For chapter four, the supplementation with an exogenous amylase on broiler live performance, nutrient digestibility and energy utilization was investigated. For this study a factorial arrangement of two corn kernel hardness, three drying temperatures, and two amylase supplementation (0 vs. 133 g/ton) levels were considered. Two parallel studies were carried out in 96 floor pens and cages. Live performance results showed that at 40d the best FCR was observed when the average hardness kernels were dried at 120°C. Additionally, the supplementation with amylase improved FCR in 2 points, but only when feeding diets comprised by corn with average hardness.
Considering that there were no improvements when supplementing amylase for chickens fed hard kernel corn, and that corn dried at 120°C yielded larger dgw, a second experiment was conducted.

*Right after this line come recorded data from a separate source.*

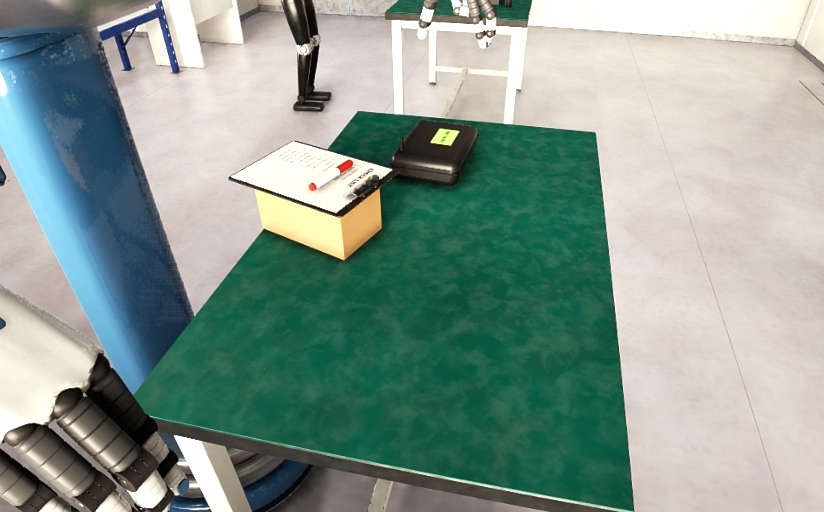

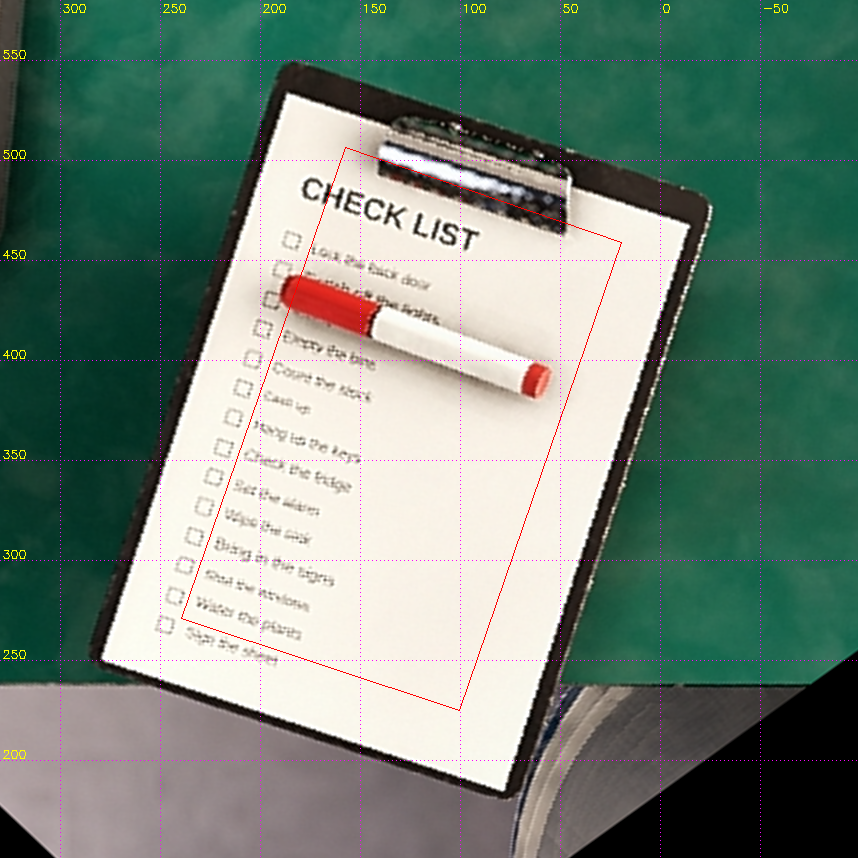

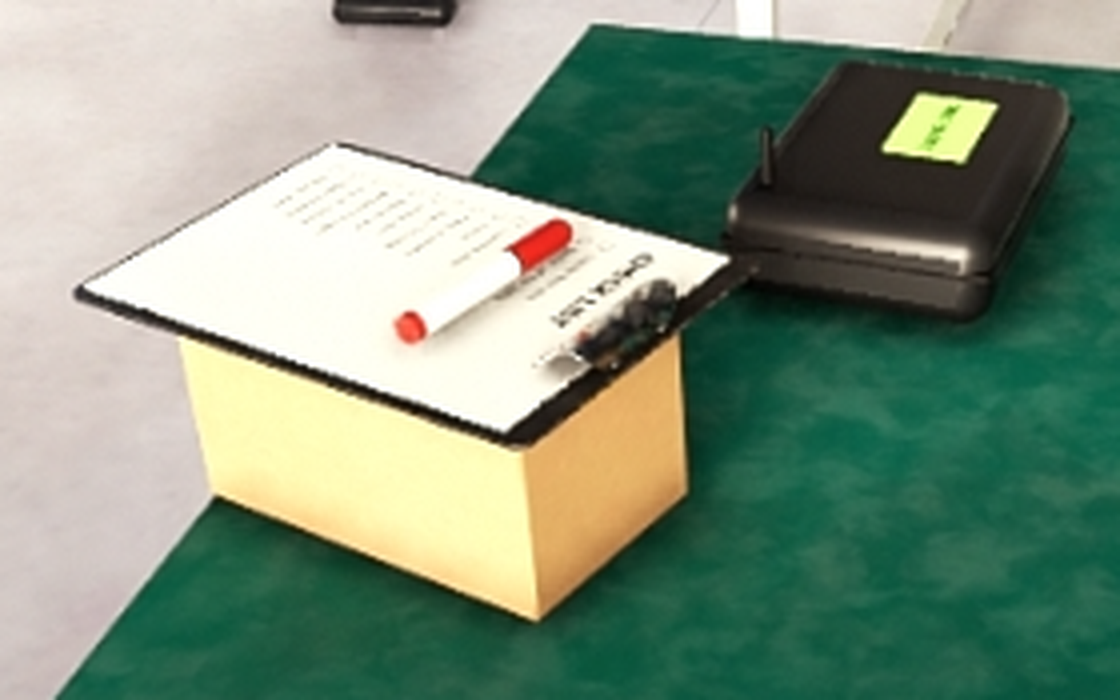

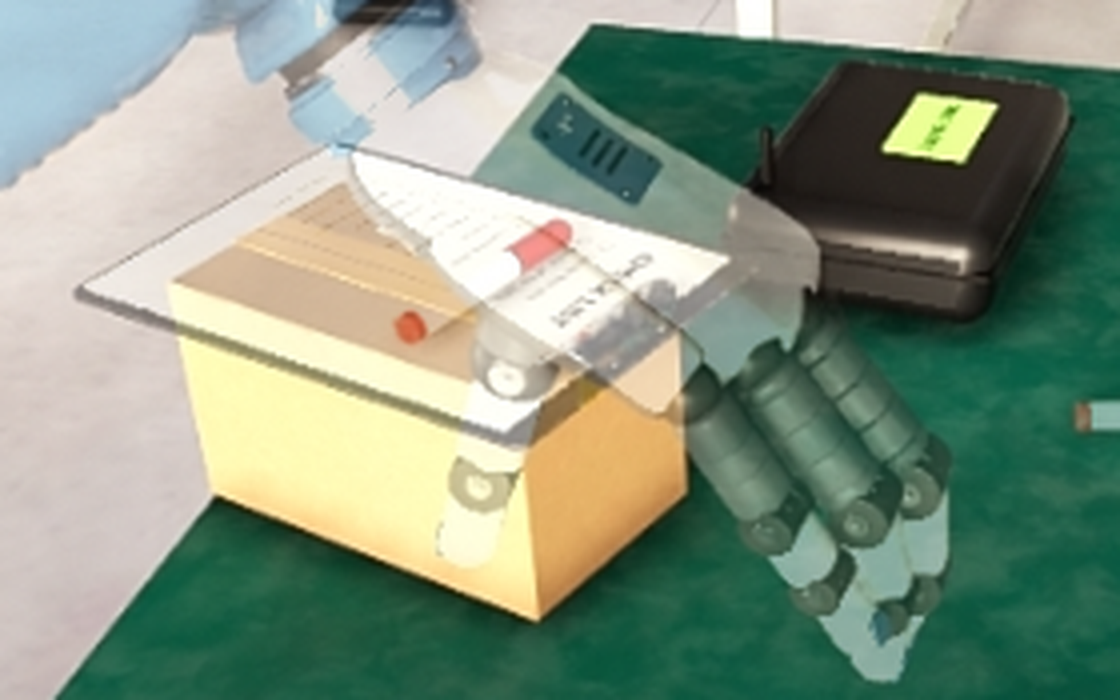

The effects of hard kernel corn dried at two temperatures (35 vs. 120°C), ground at two particle sizes (coarse and fine), and three amylase inclusion levels (0, 133, and 266 g/ton) were evaluated on live performance, organ development, nutrient digestibility, and energy utilization. Results showed that high drying temperature depressed ileal starch digestibility, especially for young chicks. Feeding coarse corn did not improve live performance, but it promoted gizzard development. Finally, at 42d; FCR was improved when supplementing amylase at 266 g/ton.
The results obtained in these experiments suggested that endosperm hardness, and drying temperatures influenced corn nutritional composition, dgw and Sgw. Likewise, it affected broiler live performance, nutrient digestibility and energy utilization. Some improvements were observed on these parameters by adding an exogenous amylase in the feed. However, these factors were not independent and so must be manipulated strategically to improve corn nutritional value.